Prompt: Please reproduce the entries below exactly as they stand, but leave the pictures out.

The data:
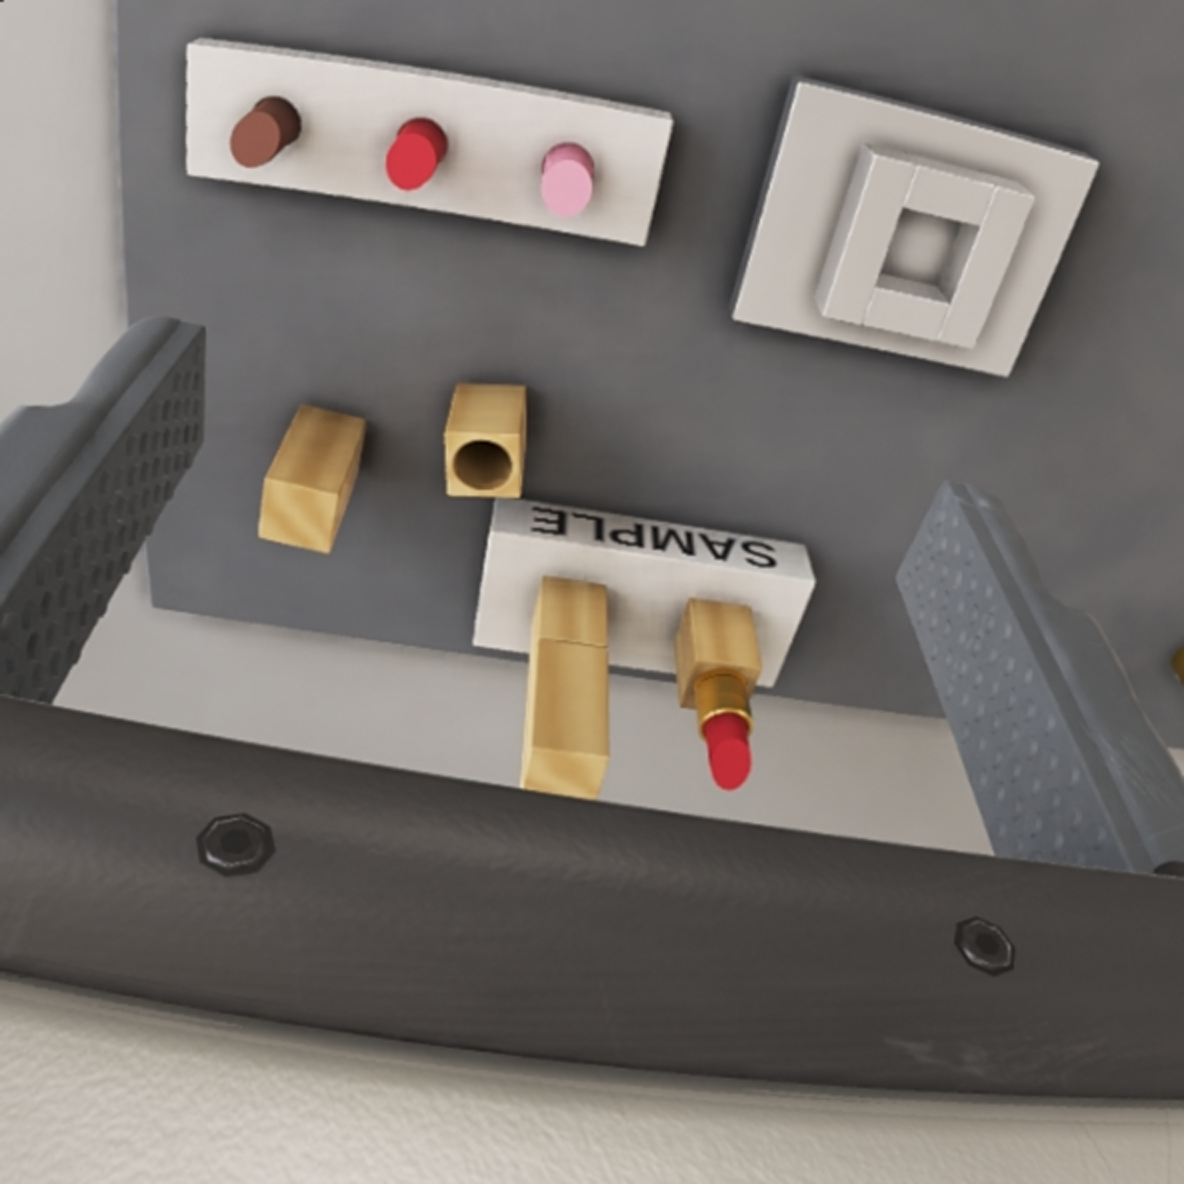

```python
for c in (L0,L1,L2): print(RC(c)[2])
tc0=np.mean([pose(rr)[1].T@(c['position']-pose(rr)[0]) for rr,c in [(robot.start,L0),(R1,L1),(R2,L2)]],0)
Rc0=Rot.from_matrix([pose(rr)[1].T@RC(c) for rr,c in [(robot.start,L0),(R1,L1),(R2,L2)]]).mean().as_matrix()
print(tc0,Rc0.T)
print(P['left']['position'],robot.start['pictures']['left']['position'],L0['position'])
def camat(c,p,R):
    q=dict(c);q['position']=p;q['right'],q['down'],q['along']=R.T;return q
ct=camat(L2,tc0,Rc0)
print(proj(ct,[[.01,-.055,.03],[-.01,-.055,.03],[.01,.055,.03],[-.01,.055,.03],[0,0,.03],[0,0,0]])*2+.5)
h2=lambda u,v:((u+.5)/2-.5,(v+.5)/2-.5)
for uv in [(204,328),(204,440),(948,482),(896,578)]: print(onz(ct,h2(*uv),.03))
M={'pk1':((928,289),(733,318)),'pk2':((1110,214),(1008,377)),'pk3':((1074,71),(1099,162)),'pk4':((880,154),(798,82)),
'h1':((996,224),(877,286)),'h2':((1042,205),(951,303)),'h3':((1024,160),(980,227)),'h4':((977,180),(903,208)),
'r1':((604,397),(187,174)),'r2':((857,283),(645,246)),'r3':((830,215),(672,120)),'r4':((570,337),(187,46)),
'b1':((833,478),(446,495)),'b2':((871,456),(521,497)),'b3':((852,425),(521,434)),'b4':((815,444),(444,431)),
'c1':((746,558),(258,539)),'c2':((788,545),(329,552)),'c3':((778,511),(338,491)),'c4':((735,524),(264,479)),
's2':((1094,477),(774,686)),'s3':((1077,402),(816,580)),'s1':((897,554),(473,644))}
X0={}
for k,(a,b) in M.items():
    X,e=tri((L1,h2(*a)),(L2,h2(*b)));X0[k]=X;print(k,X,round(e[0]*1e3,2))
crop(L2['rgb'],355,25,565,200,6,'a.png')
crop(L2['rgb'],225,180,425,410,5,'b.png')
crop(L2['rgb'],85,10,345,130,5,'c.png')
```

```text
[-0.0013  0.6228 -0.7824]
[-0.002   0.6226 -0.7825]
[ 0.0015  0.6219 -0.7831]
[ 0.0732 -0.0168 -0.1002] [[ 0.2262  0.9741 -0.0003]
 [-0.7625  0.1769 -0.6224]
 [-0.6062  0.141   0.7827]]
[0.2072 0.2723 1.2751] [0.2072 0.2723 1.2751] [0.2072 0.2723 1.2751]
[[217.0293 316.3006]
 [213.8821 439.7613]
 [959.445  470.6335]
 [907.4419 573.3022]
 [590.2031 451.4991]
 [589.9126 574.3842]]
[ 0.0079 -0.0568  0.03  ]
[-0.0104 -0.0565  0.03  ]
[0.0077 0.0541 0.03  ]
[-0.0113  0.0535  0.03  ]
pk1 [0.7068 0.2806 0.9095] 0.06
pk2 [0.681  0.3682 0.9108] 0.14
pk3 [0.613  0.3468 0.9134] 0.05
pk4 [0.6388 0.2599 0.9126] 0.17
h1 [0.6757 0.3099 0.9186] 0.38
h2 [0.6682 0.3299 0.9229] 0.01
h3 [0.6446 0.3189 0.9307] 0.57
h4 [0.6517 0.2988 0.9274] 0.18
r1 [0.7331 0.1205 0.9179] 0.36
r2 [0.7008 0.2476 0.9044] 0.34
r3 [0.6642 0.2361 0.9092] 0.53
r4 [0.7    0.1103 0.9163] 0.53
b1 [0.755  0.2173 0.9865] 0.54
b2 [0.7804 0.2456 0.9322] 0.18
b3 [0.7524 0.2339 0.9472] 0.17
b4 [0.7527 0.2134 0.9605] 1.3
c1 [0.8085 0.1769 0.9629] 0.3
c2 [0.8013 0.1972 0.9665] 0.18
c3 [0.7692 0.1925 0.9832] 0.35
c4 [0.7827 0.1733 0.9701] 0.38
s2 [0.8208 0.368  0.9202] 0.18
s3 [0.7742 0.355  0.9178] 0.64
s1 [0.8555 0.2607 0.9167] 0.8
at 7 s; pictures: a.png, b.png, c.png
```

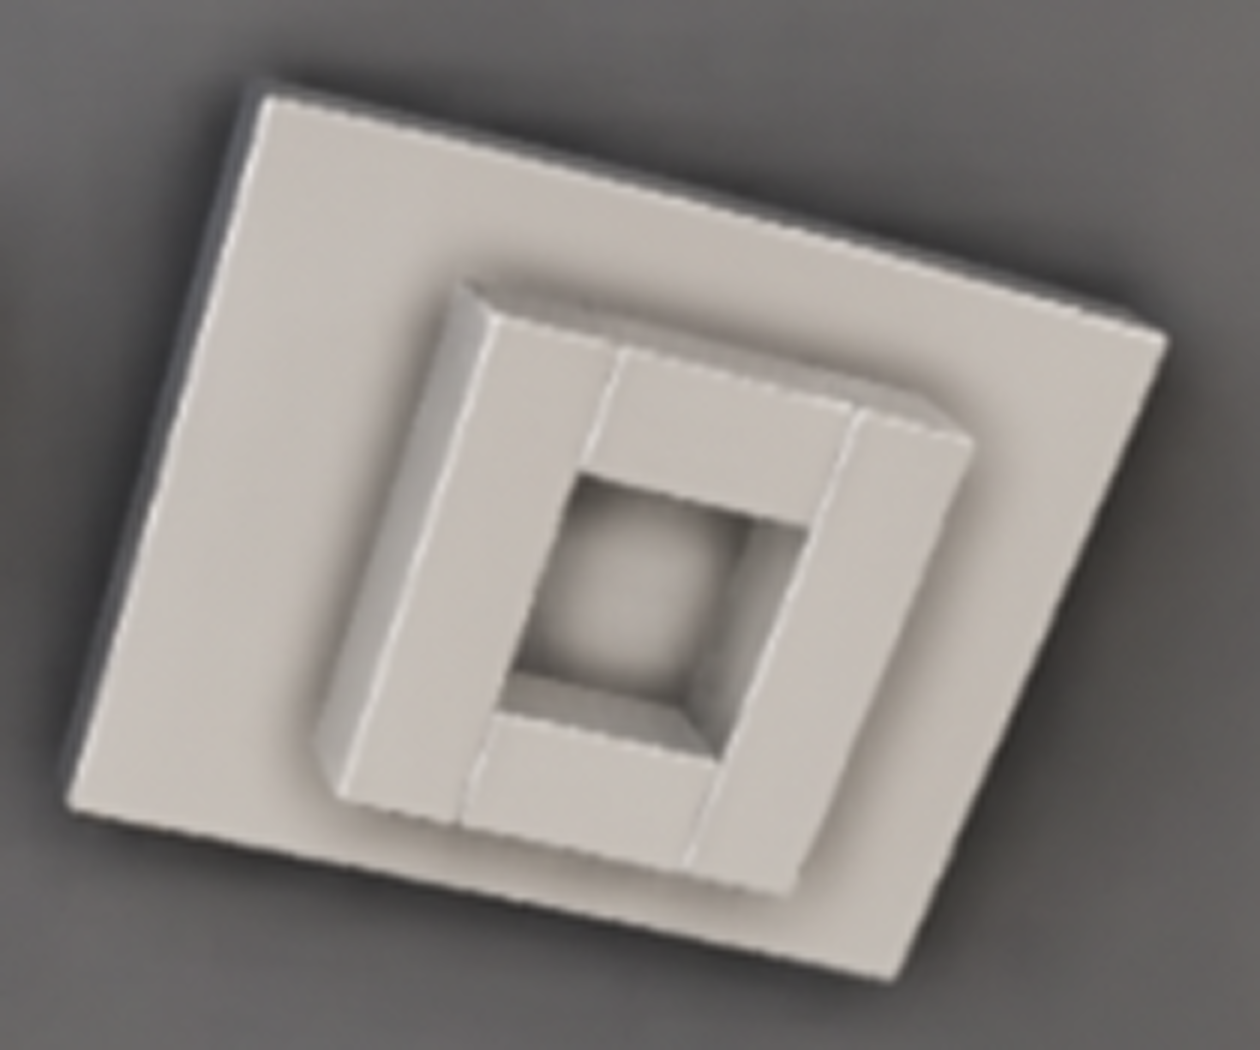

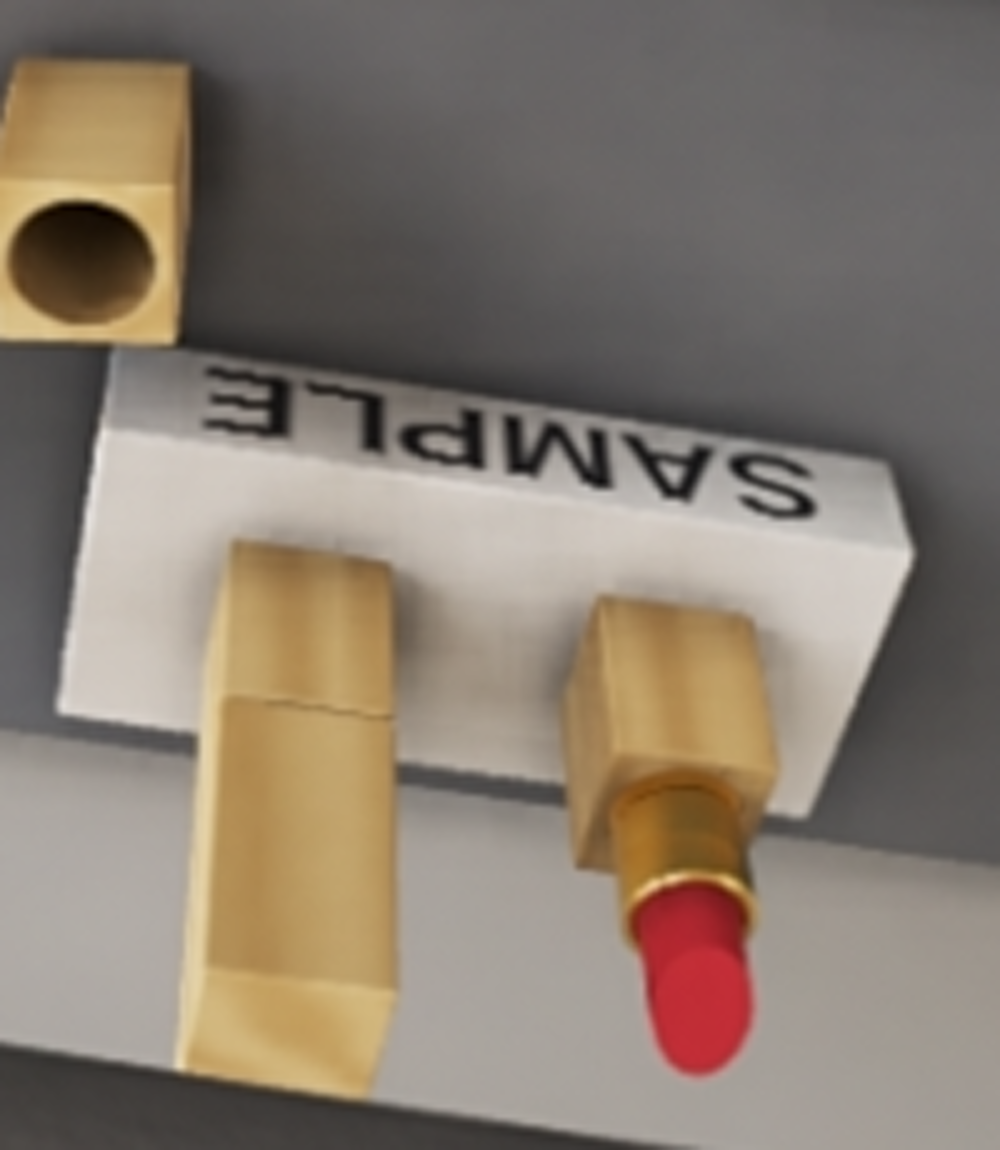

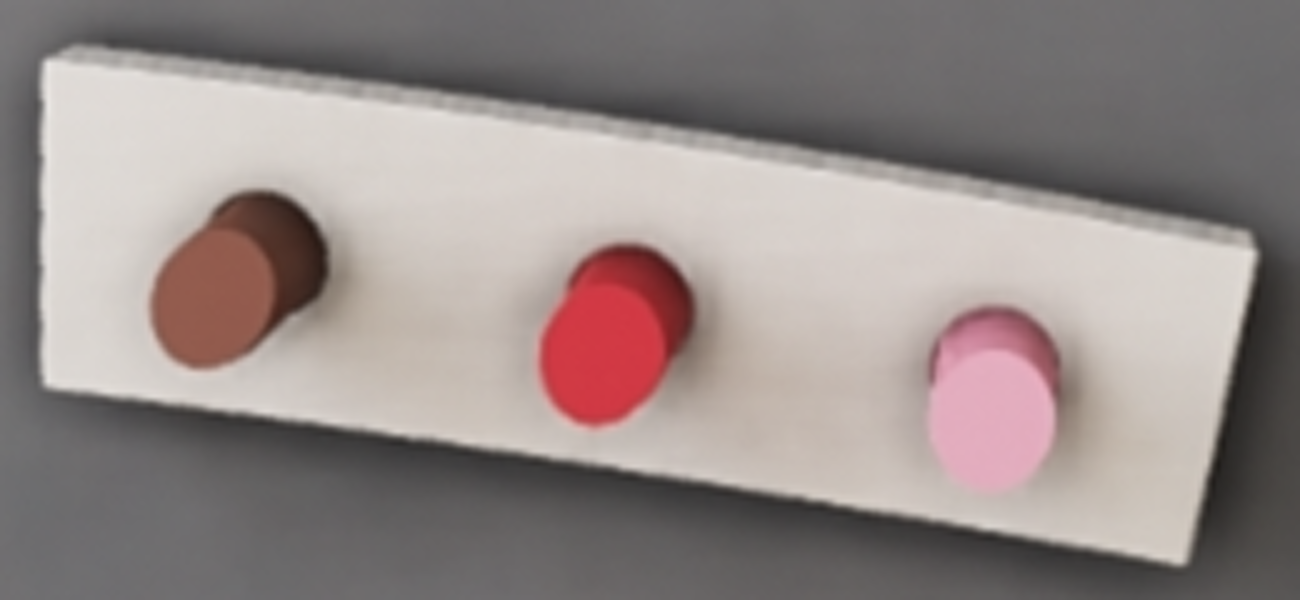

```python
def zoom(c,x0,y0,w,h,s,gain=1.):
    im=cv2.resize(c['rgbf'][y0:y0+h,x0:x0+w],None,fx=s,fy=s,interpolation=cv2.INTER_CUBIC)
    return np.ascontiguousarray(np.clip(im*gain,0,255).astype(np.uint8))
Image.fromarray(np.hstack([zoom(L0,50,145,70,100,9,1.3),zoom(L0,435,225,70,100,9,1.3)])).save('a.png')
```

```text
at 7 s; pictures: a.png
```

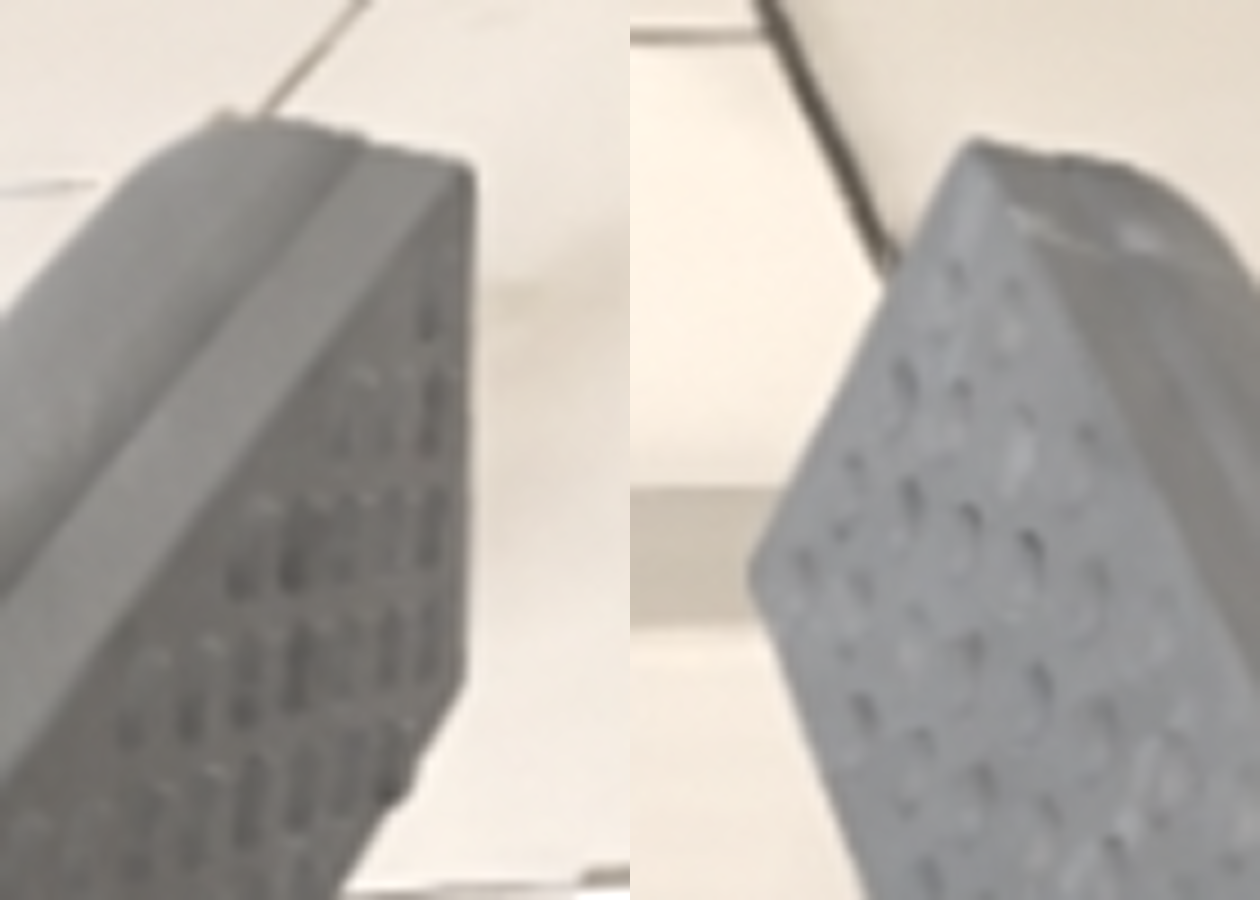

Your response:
```python
for c in (L0,L1,L2): print(RC(c)[2])
tc0=np.mean([pose(rr)[1].T@(c['position']-pose(rr)[0]) for rr,c in [(robot.start,L0),(R1,L1),(R2,L2)]],0)
Rc0=Rot.from_matrix([pose(rr)[1].T@RC(c) for rr,c in [(robot.start,L0),(R1,L1),(R2,L2)]]).mean().as_matrix()
print(tc0,Rc0.T)
print(P['left']['position'],robot.start['pictures']['left']['position'],L0['position'])
def camat(c,p,R):
    q=dict(c);q['position']=p;q['right'],q['down'],q['along']=R.T;return q
ct=camat(L2,tc0,Rc0)
print(proj(ct,[[.01,-.055,.03],[-.01,-.055,.03],[.01,.055,.03],[-.01,.055,.03],[0,0,.03],[0,0,0]])*2+.5)
h2=lambda u,v:((u+.5)/2-.5,(v+.5)/2-.5)
for uv in [(204,328),(204,440),(948,482),(896,578)]: print(onz(ct,h2(*uv),.03))
M={'pk1':((928,289),(733,318)),'pk2':((1110,214),(1008,377)),'pk3':((1074,71),(1099,162)),'pk4':((880,154),(798,82)),
'h1':((996,224),(877,286)),'h2':((1042,205),(951,303)),'h3':((1024,160),(980,227)),'h4':((977,180),(903,208)),
'r1':((604,397),(187,174)),'r2':((857,283),(645,246)),'r3':((830,215),(672,120)),'r4':((570,337),(187,46)),
'b1':((833,478),(446,495)),'b2':((871,456),(521,497)),'b3':((852,425),(521,434)),'b4':((815,444),(444,431)),
'c1':((746,558),(258,539)),'c2':((788,545),(329,552)),'c3':((778,511),(338,491)),'c4':((735,524),(264,479)),
's2':((1094,477),(774,686)),'s3':((1077,402),(816,580)),'s1':((897,554),(473,644))}
X0={}
for k,(a,b) in M.items():
    X,e=tri((L1,h2(*a)),(L2,h2(*b)));X0[k]=X;print(k,X,round(e[0]*1e3,2))
crop(L2['rgb'],355,25,565,200,6,'a.png')
crop(L2['rgb'],225,180,425,410,5,'b.png')
crop(L2['rgb'],85,10,345,130,5,'c.png')
```

```text
[-0.0013  0.6228 -0.7824]
[-0.002   0.6226 -0.7825]
[ 0.0015  0.6219 -0.7831]
[ 0.0732 -0.0168 -0.1002] [[ 0.2262  0.9741 -0.0003]
 [-0.7625  0.1769 -0.6224]
 [-0.6062  0.141   0.7827]]
[0.2072 0.2723 1.2751] [0.2072 0.2723 1.2751] [0.2072 0.2723 1.2751]
[[217.0293 316.3006]
 [213.8821 439.7613]
 [959.445  470.6335]
 [907.4419 573.3022]
 [590.2031 451.4991]
 [589.9126 574.3842]]
[ 0.0079 -0.0568  0.03  ]
[-0.0104 -0.0565  0.03  ]
[0.0077 0.0541 0.03  ]
[-0.0113  0.0535  0.03  ]
pk1 [0.7068 0.2806 0.9095] 0.06
pk2 [0.681  0.3682 0.9108] 0.14
pk3 [0.613  0.3468 0.9134] 0.05
pk4 [0.6388 0.2599 0.9126] 0.17
h1 [0.6757 0.3099 0.9186] 0.38
h2 [0.6682 0.3299 0.9229] 0.01
h3 [0.6446 0.3189 0.9307] 0.57
h4 [0.6517 0.2988 0.9274] 0.18
r1 [0.7331 0.1205 0.9179] 0.36
r2 [0.7008 0.2476 0.9044] 0.34
r3 [0.6642 0.2361 0.9092] 0.53
r4 [0.7    0.1103 0.9163] 0.53
b1 [0.755  0.2173 0.9865] 0.54
b2 [0.7804 0.2456 0.9322] 0.18
b3 [0.7524 0.2339 0.9472] 0.17
b4 [0.7527 0.2134 0.9605] 1.3
c1 [0.8085 0.1769 0.9629] 0.3
c2 [0.8013 0.1972 0.9665] 0.18
c3 [0.7692 0.1925 0.9832] 0.35
c4 [0.7827 0.1733 0.9701] 0.38
s2 [0.8208 0.368  0.9202] 0.18
s3 [0.7742 0.355  0.9178] 0.64
s1 [0.8555 0.2607 0.9167] 0.8
at 7 s; pictures: a.png, b.png, c.png
```




```python
def zoom(c,x0,y0,w,h,s,gain=1.):
    im=cv2.resize(c['rgbf'][y0:y0+h,x0:x0+w],None,fx=s,fy=s,interpolation=cv2.INTER_CUBIC)
    return np.ascontiguousarray(np.clip(im*gain,0,255).astype(np.uint8))
Image.fromarray(np.hstack([zoom(L0,50,145,70,100,9,1.3),zoom(L0,435,225,70,100,9,1.3)])).save('a.png')
```

```text
at 7 s; pictures: a.png
```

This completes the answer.